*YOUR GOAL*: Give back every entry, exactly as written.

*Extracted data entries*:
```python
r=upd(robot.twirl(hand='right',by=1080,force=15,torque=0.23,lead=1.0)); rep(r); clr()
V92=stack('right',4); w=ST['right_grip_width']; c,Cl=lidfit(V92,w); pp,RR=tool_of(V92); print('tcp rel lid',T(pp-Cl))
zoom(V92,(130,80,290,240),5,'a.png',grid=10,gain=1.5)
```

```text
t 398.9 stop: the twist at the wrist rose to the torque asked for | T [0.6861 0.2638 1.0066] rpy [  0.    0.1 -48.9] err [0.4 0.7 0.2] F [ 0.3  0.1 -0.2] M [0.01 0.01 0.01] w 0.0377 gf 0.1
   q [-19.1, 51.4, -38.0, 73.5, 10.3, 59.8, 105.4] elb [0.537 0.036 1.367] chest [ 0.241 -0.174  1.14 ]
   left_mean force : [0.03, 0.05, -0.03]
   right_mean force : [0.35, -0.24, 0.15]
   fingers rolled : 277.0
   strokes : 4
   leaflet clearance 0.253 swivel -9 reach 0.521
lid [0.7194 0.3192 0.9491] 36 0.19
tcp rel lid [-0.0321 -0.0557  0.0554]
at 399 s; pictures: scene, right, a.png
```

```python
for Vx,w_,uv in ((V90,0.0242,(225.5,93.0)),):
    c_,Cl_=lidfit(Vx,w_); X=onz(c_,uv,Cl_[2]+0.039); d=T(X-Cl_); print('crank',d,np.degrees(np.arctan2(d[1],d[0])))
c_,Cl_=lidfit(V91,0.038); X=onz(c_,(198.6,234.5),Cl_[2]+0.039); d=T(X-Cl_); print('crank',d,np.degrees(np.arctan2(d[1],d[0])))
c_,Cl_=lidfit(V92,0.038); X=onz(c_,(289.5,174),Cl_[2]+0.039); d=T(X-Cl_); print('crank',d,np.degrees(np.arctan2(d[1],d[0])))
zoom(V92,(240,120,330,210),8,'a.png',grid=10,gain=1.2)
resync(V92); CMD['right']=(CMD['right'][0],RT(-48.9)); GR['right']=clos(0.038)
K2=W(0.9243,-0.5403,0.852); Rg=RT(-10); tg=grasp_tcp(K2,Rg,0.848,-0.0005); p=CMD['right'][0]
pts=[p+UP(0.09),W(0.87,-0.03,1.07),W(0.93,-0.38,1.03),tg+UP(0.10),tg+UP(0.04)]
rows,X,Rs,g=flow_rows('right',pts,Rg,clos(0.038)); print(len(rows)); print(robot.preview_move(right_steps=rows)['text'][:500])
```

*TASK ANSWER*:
```python
r=upd(robot.twirl(hand='right',by=1080,force=15,torque=0.23,lead=1.0)); rep(r); clr()
V92=stack('right',4); w=ST['right_grip_width']; c,Cl=lidfit(V92,w); pp,RR=tool_of(V92); print('tcp rel lid',T(pp-Cl))
zoom(V92,(130,80,290,240),5,'a.png',grid=10,gain=1.5)
```

```text
t 398.9 stop: the twist at the wrist rose to the torque asked for | T [0.6861 0.2638 1.0066] rpy [  0.    0.1 -48.9] err [0.4 0.7 0.2] F [ 0.3  0.1 -0.2] M [0.01 0.01 0.01] w 0.0377 gf 0.1
   q [-19.1, 51.4, -38.0, 73.5, 10.3, 59.8, 105.4] elb [0.537 0.036 1.367] chest [ 0.241 -0.174  1.14 ]
   left_mean force : [0.03, 0.05, -0.03]
   right_mean force : [0.35, -0.24, 0.15]
   fingers rolled : 277.0
   strokes : 4
   leaflet clearance 0.253 swivel -9 reach 0.521
lid [0.7194 0.3192 0.9491] 36 0.19
tcp rel lid [-0.0321 -0.0557  0.0554]
at 399 s; pictures: scene, right, a.png
```

```python
for Vx,w_,uv in ((V90,0.0242,(225.5,93.0)),):
    c_,Cl_=lidfit(Vx,w_); X=onz(c_,uv,Cl_[2]+0.039); d=T(X-Cl_); print('crank',d,np.degrees(np.arctan2(d[1],d[0])))
c_,Cl_=lidfit(V91,0.038); X=onz(c_,(198.6,234.5),Cl_[2]+0.039); d=T(X-Cl_); print('crank',d,np.degrees(np.arctan2(d[1],d[0])))
c_,Cl_=lidfit(V92,0.038); X=onz(c_,(289.5,174),Cl_[2]+0.039); d=T(X-Cl_); print('crank',d,np.degrees(np.arctan2(d[1],d[0])))
zoom(V92,(240,120,330,210),8,'a.png',grid=10,gain=1.2)
resync(V92); CMD['right']=(CMD['right'][0],RT(-48.9)); GR['right']=clos(0.038)
K2=W(0.9243,-0.5403,0.852); Rg=RT(-10); tg=grasp_tcp(K2,Rg,0.848,-0.0005); p=CMD['right'][0]
pts=[p+UP(0.09),W(0.87,-0.03,1.07),W(0.93,-0.38,1.03),tg+UP(0.10),tg+UP(0.04)]
rows,X,Rs,g=flow_rows('right',pts,Rg,clos(0.038)); print(len(rows)); print(robot.preview_move(right_steps=rows)['text'][:500])
```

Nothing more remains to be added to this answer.